Il n'y a pas longtemps, pour une proposition de soirée au collège, je lisais cette phrase dans l'affiche d'insciption : "Apportez votre bonne humeur". Il est évident qu'on ne va pas dans ce type de soirée pour faire la gueule ou pour mettre une sale ambiance... Mais, apporter sa bonne humeur, est-ce une obligation ? Ne peut-on pas, tout simplement venir pour se changer les idées aussi ?
Vous allez me dire que personne ne se changera les idées
si tout le monde vient avec ses idées noires et ça finira par une mauvaise soirée... Mais bon, sur le nombre, quand même, il y a bien quelques uns qui seront de bonne humeur, naturellement, sans
avoir à faire semblant et qui, naturellement aussi, entraîneront les autres vers la bonne humeur. Ce qui me dérange c'est un peu l'obligation. Soit tu apportes de la bonne humeur soit tu ne viens
pas parce qu'on ne veut pas de toi...
Or, ça ne se contrôle pas, la bonne humeur. Les jours "sans" comme on dit, on aimerait bien que ce soit des jours "avec". On ne se réveille pas en se disant "Ah ! Je vais être de bonne humeur aujourd'hui !" C'est un sentiment, une sensation, un état qui s'impose à nous parfois à cause de quelque chose ou de quelqu'un, parfois comme ça, sans qu'on sache trop pourquoi...

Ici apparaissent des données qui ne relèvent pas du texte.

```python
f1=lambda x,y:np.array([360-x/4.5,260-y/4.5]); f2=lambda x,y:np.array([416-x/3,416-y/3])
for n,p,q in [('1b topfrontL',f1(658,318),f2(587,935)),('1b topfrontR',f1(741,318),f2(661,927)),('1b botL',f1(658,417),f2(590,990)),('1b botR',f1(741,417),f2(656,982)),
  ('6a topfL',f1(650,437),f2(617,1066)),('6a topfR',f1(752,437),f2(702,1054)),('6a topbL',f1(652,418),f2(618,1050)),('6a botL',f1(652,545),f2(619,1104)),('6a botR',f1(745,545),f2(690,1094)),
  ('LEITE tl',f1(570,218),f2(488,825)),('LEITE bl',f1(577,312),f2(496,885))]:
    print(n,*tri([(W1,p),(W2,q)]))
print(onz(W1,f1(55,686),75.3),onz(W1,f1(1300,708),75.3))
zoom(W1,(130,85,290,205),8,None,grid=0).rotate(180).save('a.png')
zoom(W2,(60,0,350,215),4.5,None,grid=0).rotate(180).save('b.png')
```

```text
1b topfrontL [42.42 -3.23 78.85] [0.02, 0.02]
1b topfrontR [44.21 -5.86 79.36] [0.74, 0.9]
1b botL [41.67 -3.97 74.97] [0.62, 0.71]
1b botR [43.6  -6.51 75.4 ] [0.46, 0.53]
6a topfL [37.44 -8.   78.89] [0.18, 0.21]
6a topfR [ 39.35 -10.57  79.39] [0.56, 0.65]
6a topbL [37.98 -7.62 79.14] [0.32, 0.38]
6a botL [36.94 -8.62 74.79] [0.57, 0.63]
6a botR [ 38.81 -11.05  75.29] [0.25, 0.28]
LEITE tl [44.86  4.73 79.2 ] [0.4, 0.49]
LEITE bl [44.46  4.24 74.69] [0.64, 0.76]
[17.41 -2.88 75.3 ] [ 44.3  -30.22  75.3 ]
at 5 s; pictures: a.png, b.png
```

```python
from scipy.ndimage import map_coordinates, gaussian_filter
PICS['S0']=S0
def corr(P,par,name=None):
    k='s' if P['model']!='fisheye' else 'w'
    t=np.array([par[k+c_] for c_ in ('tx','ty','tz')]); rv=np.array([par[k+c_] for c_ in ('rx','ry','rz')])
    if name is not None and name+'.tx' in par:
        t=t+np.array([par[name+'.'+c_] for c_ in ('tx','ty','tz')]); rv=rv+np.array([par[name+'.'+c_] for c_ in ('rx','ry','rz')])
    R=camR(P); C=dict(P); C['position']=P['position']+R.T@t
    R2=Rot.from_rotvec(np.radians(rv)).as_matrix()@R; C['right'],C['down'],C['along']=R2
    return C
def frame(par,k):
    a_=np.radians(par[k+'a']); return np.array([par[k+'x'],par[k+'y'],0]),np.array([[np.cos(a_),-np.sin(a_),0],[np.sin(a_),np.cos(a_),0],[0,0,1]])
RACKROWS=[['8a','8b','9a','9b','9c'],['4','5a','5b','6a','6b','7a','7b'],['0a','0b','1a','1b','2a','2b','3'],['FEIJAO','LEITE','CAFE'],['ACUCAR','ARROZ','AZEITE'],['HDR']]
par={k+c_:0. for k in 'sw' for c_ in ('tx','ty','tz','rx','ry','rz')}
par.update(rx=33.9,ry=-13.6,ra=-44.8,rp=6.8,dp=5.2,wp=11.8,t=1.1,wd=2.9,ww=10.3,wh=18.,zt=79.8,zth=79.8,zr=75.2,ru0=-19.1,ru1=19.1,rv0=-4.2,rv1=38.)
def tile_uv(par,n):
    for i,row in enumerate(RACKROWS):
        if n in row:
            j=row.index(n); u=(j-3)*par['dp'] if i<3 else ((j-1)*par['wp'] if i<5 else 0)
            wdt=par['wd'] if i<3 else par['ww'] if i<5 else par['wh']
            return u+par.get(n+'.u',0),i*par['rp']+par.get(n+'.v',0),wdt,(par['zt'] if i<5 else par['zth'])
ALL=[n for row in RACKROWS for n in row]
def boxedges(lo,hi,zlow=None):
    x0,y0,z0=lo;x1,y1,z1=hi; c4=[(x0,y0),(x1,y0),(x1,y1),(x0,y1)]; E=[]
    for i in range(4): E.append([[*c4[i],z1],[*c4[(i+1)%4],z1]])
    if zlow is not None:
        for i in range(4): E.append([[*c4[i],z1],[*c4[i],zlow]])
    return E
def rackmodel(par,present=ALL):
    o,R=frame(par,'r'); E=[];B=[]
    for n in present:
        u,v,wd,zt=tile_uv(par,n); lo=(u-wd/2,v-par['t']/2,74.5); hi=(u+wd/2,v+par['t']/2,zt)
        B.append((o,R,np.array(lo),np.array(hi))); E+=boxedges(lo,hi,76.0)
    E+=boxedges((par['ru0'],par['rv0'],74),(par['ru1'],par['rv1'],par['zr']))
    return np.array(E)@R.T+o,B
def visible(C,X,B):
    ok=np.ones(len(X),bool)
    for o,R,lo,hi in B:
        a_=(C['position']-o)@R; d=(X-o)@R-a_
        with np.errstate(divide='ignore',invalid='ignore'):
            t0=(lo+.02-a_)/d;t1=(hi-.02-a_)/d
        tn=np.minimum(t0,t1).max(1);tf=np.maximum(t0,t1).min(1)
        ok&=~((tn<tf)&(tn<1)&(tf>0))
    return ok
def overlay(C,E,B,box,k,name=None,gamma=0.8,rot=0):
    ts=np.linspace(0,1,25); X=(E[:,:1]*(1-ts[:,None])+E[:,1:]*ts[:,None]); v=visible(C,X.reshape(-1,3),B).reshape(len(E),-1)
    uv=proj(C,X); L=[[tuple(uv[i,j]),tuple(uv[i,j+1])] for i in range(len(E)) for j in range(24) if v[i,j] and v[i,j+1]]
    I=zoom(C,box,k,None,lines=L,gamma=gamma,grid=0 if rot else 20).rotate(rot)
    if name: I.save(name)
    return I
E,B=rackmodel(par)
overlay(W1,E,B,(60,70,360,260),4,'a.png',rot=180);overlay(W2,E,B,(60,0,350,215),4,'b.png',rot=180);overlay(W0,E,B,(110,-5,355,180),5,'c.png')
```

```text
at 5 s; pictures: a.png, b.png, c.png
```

Mais, c'est mal perçu, c'est clair... C'est un peu comme la tristesse, la morosité, le cafard... ça va 5 minutes mais ensuite ça dérange. J'ai lu un article sur un blog hier. La personne qui écrit a récemment perdu quelqu'un qui lui était très cher. Depuis, pour résumer, elle ne s'en remet pas, elle dit elle-même qu'elle ne parvient pas à faire son deuil et elle constate que pour son entourage, il y a comme un délai raisonnable à respecter... On a le droit d'être désespéré quelque temps (variable selon les personnes) mais, au bout d'un moment, plus ou moins long, il faudrait "aller de l'avant" et, en gros, arrêter d'emmerder le monde avec sa tristesse... De la compassion des débuts, on passe à la lassitude, voire l'agacement... "Bon, et c'est quand que tu vas aller bien ?"
C'est valable pour la peine, pour les douleurs psychologiques mais aussi pour les douleurs physiques. Ainsi, quand on a été malade ou blessé, pendant un temps, tout le monde est aux petits soins... et puis, plus ou moins rapidement, les gens oublient, ne pensent plus et se remettent à nous traiter comme avant... Or, parfois, on souffre toujours mais, c'est pareil, les autres finissent par se lasser : "Ah, c'est encore ton dos (ta migraine, ton pied, ton genou..........) ? Mais ça dure longtemps hein ?"... Ben oui, tout ne se guérit pas comme un rhume non plus... Sans compter les trucs chroniques dont on finit par ne plus parler parce que c'est toujours pareil et de toute façon personne n'y peut rien, même pas les médecins... On ne peut que subir, seul et en silence... ça finit par être lourd à porter mais c'est peut-être mieux encore que les reproches plus ou moins voilés.
Alors, avec tout ça, souvent, on n'a pas envie de faire semblant d'être de bonne humeur parce que c'est fatiguant, tout simplement.. mais ça n'empêche pas d'avoir envie de se sortir de tout ça, de se changer les idées et donc, je trouve que la phrase "apportez votre bonne humeur" est de trop.